Revolution im Reisegeschäft: TPS stellt auf Kalenderjahr um!
Heute ist der 26.06.2026, und es gibt spannende Neuigkeiten aus der Welt der Travel Professionals Switzerland (TPS). Die Genossenschaft, die mittlerweile rund 205 Mitglieder zählt, hat beschlossen, ihr Geschäftsjahr auf das Kalenderjahr umzustellen. Das bedeutet konkret, dass das laufende Geschäftsjahr einmalig um sechs Monate verlängert wird – von 12 auf 18 Monate. Ein Schritt, der nicht nur den Mitgliedern, sondern auch der gesamten Branche zugutekommen dürfte.
Geschäftsführer Thomas Althaus erklärt, dass diese Umstellung eine Vereinfachung der Verrechnung von Leistungen und Gutschriften mit sich bringt. Das klingt doch nach einer guten Nachricht, oder? Die zusätzlichen Monate bis zum 31. Dezember 2026 dienen der sorgfältigen Vorbereitung und Migration auf ein neues Buchhaltungssystem, das ab dem 1. Januar 2027 in Kraft treten wird. Ziemlich clever, um einen reibungslosen Übergang zu gewährleisten.
Generalversammlung verschoben
Ein weiterer wichtiger Punkt: Die ordentliche Generalversammlung, die ursprünglich für September 2026 geplant war, entfällt. Stattdessen wird die nächste Generalversammlung am 12. und 13. März 2027 in St. Gallen stattfinden. Hier wird dann der vollständige Geschäftsbericht für das verlängerte Geschäftsjahr (01.07.2025 – 31.12.2026) präsentiert. Das ist zwar eine kleine Enttäuschung für all jene, die sich auf die Versammlung gefreut haben, aber die Umstellung ist schließlich für alle von Bedeutung.
Für die zweite Hälfte des verlängerten Geschäftsjahres müssen die Mitglieder einen Halbjahresbeitrag von CHF 645.- entrichten. Sicherlich eine überschaubare Summe, wenn man bedenkt, dass die TPS damit auf die Bedürfnisse ihrer Mitglieder eingeht. So bleibt man auf dem aktuellen Stand der Dinge und kann die Herausforderungen und Chancen der Reisebranche bestmöglich angehen.

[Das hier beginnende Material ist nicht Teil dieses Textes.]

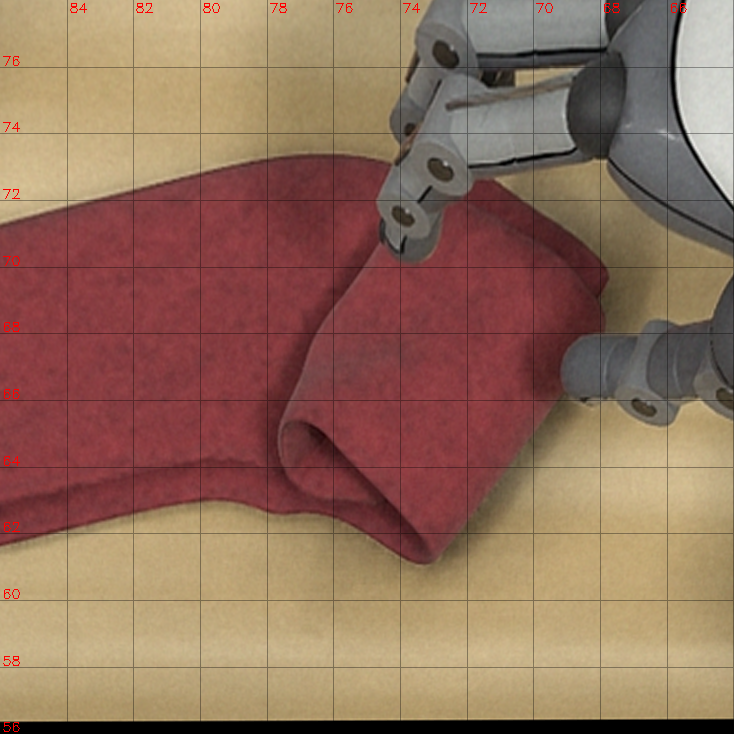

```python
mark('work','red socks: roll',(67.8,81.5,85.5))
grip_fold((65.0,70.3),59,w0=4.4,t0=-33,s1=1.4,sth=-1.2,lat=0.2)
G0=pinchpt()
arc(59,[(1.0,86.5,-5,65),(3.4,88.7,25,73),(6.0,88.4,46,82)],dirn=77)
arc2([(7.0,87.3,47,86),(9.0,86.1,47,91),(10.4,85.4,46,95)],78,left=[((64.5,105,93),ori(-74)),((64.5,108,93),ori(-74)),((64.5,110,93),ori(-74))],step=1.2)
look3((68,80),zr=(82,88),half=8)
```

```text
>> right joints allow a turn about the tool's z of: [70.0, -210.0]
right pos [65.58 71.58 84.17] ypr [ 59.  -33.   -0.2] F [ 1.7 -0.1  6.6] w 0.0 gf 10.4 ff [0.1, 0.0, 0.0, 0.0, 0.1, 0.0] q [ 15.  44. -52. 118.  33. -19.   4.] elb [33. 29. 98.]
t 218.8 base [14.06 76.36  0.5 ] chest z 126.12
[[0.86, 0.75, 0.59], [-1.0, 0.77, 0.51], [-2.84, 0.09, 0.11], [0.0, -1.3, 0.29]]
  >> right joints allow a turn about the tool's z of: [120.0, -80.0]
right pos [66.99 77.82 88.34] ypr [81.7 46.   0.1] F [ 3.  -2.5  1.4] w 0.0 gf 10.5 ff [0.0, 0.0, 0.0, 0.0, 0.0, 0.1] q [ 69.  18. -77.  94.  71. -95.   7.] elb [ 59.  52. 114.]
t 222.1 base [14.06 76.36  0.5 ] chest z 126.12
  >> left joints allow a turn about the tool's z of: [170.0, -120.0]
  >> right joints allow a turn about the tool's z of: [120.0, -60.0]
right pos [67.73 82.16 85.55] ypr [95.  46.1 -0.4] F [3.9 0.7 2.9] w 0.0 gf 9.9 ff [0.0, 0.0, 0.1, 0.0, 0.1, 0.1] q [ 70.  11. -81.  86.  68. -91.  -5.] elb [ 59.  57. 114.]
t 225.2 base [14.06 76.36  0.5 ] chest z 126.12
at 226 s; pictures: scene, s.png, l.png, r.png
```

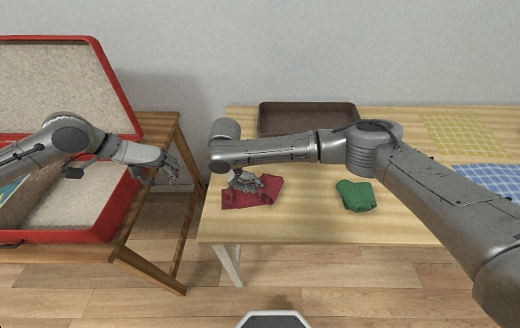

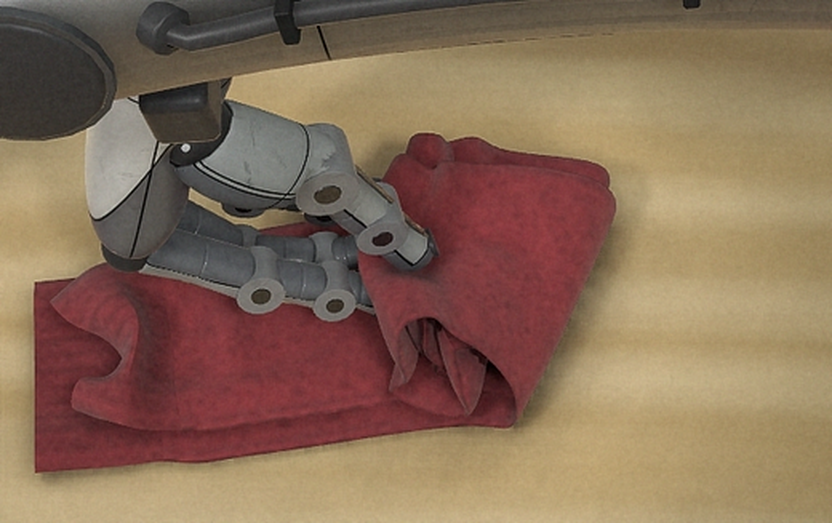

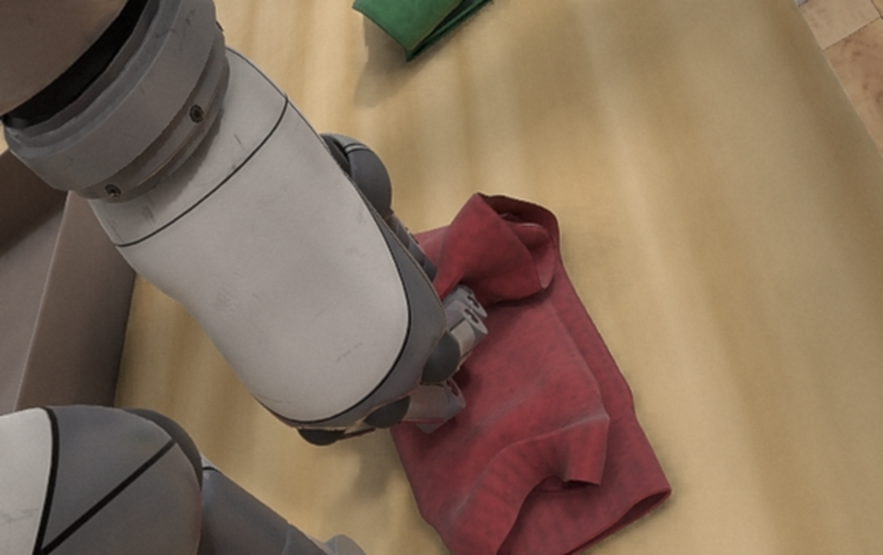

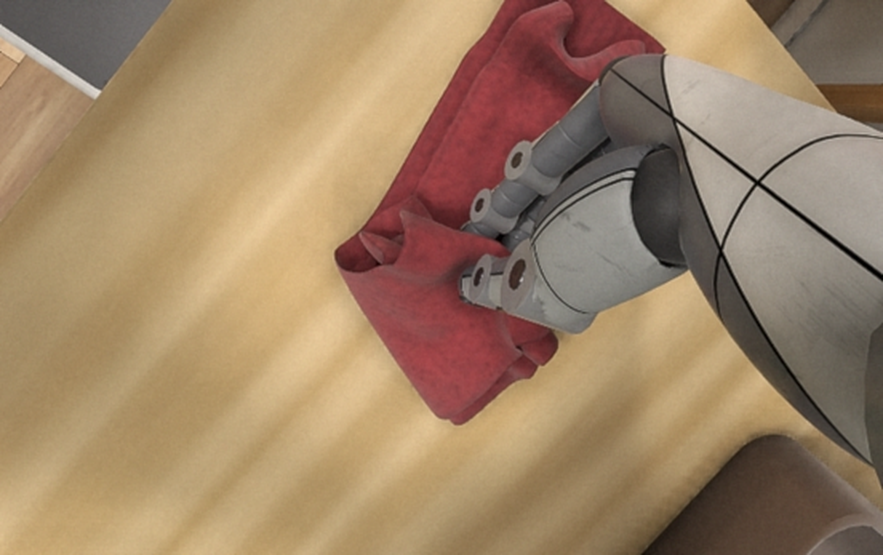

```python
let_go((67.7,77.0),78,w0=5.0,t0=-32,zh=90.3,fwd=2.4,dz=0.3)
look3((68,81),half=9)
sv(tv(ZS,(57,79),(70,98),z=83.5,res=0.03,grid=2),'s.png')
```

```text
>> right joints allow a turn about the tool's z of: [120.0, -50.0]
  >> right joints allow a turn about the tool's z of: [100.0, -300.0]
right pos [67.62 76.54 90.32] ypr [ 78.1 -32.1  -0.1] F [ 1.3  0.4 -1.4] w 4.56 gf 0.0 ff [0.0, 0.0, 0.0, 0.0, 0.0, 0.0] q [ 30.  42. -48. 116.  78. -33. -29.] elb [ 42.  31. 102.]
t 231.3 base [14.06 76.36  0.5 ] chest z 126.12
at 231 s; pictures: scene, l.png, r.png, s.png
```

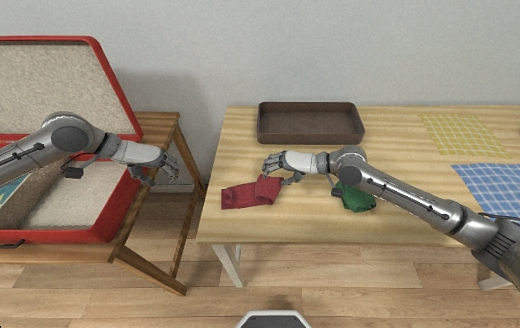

Trends in der Reisebranche 2024
<pDoch was bedeutet das alles im größeren Kontext? Ein Blick in die Zukunft zeigt, dass die Reisebranche 2024 mit solidem Wachstum rechnet. Unternehmen profitieren von steigenden Einnahmen, aber gleichzeitig stehen sie vor neuen Herausforderungen. Laut einer umfassenden Analyse von Skift Research sind drei zentrale Trends zu beobachten. Einer davon ist der Aufwind der Erlebnisreisen – immer mehr Menschen investieren in unvergessliche Erlebnisse anstatt in materielle Güter. Da will man als Anbieter natürlich nicht hintenanstehen und sollte individuelle Erlebnisse anbieten.

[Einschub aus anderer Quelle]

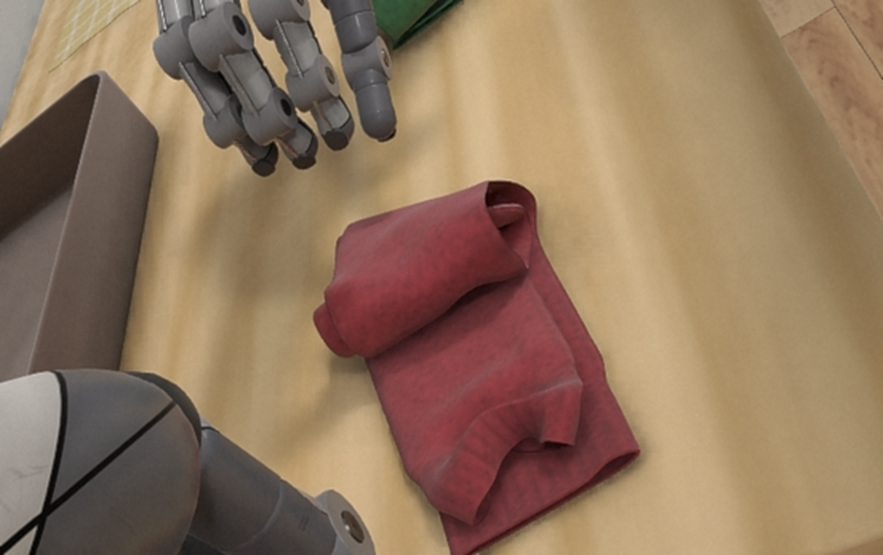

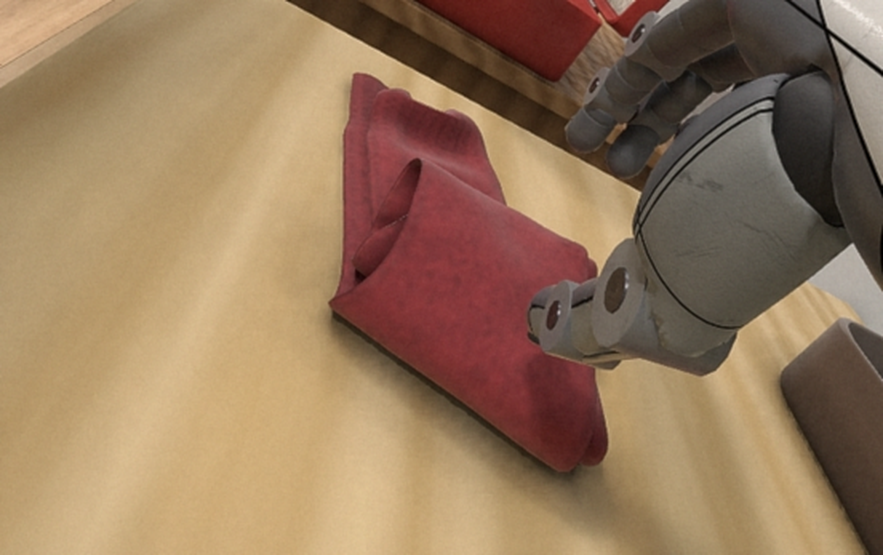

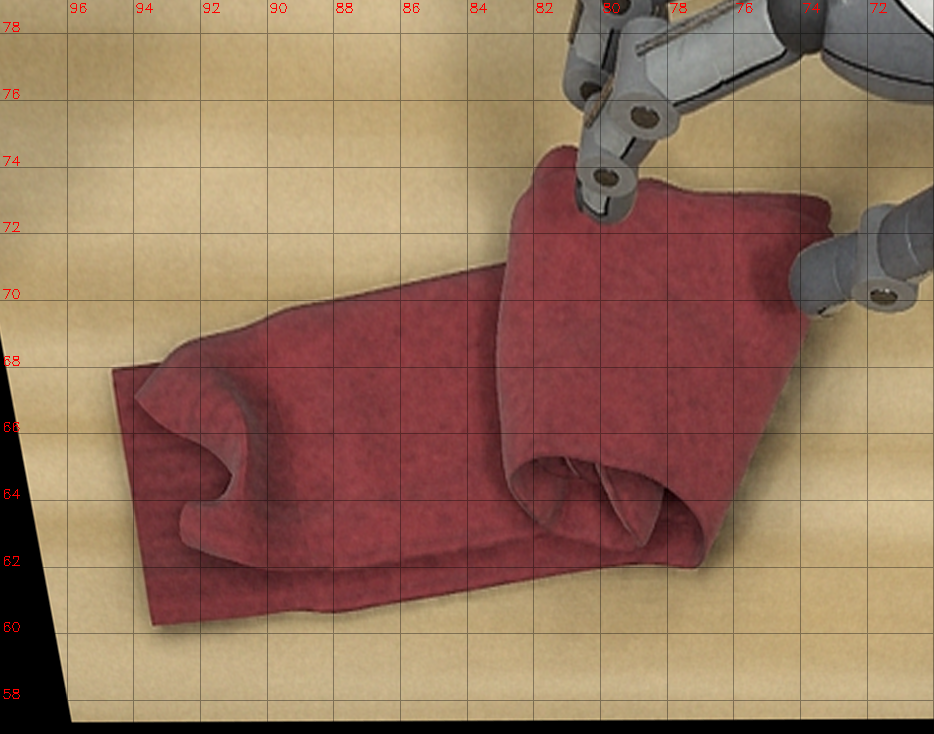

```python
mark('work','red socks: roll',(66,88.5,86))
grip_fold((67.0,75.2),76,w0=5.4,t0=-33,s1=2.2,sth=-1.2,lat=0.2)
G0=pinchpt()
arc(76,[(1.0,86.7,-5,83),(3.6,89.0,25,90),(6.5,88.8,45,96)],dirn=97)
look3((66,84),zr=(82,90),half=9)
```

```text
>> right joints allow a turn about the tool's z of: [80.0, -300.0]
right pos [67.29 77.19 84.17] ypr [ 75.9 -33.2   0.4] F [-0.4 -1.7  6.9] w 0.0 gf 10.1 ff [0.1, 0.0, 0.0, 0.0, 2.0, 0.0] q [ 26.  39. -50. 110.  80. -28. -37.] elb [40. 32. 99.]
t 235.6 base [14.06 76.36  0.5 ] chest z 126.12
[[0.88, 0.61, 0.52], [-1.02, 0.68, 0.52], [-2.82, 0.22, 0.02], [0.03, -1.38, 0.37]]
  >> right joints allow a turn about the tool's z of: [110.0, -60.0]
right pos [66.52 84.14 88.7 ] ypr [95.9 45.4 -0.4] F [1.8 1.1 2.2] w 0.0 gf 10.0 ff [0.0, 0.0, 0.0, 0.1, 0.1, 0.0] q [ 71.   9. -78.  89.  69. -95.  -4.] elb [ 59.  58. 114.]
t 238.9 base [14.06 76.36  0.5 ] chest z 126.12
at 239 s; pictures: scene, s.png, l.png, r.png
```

Ein weiterer Trend ist die Rolle sozialer Medien. Immer mehr Reisende buchen direkt über Plattformen wie Instagram und Facebook. Das bedeutet, dass Anbieter sich Gedanken darüber machen müssen, wie sie ihre Angebote auf diesen Kanälen präsentieren. Und dann wäre da noch das Thema Treueprogramme. Traditionelle Markenloyalität verliert an Bedeutung, besonders bei der jüngeren Generation. Das zwingt die Unternehmen dazu, ihre Programme flexibler und attraktiver zu gestalten.

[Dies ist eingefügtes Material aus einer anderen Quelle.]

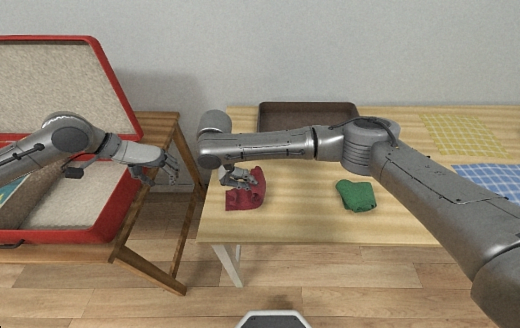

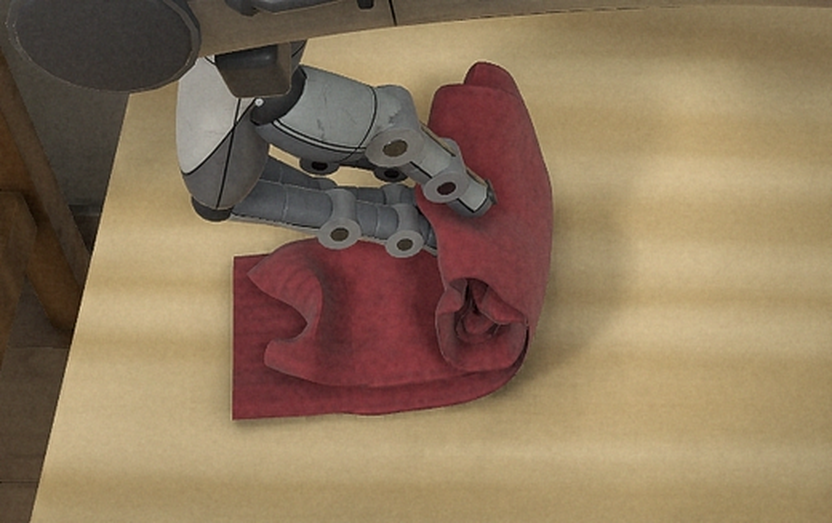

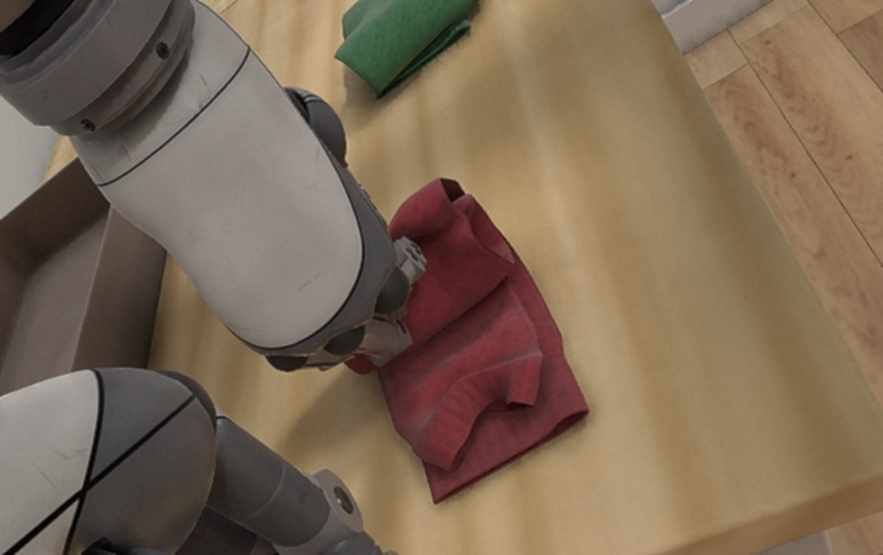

Insgesamt zeigt sich also, dass Flexibilität und Innovation in der Reisebranche entscheidend sind, um im Jahr 2024 bestehen zu können. Die TPS ist mit ihren neuen Maßnahmen auf einem vielversprechenden Weg, um den Anforderungen der Zeit gerecht zu werden. Wir sind gespannt, wie sich die Dinge entwickeln und welche neuen Möglichkeiten sich für die gesamte Branche auftun.